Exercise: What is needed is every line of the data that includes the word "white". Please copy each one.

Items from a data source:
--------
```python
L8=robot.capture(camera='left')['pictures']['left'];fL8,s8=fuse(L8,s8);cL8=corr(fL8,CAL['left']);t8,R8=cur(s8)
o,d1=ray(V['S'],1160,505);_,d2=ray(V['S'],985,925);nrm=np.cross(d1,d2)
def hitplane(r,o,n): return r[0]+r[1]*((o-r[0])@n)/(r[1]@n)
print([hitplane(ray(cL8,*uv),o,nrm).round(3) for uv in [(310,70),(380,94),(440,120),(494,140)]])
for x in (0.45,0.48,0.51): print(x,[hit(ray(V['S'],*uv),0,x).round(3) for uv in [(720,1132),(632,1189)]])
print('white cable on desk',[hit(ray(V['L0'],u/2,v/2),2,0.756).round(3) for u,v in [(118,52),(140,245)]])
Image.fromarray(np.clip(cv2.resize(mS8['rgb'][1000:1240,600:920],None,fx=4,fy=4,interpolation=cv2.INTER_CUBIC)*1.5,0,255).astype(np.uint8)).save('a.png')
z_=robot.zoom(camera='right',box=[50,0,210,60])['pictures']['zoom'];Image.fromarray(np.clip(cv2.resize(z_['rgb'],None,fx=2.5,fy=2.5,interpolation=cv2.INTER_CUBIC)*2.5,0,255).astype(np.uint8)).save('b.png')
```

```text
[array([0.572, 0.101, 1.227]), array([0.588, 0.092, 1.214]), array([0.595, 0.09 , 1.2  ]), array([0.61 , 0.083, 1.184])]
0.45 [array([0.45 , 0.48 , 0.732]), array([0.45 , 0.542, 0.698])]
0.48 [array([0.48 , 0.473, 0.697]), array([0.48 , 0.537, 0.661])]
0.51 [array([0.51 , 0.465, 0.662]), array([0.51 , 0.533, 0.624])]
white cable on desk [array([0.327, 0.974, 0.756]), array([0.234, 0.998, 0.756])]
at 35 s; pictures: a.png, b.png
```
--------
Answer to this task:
print('white cable on desk',[hit(ray(V['L0'],u/2,v/2),2,0.756).round(3) for u,v in [(118,52),(140,245)]])
white cable on desk [array([0.327, 0.974, 0.756]), array([0.234, 0.998, 0.756])]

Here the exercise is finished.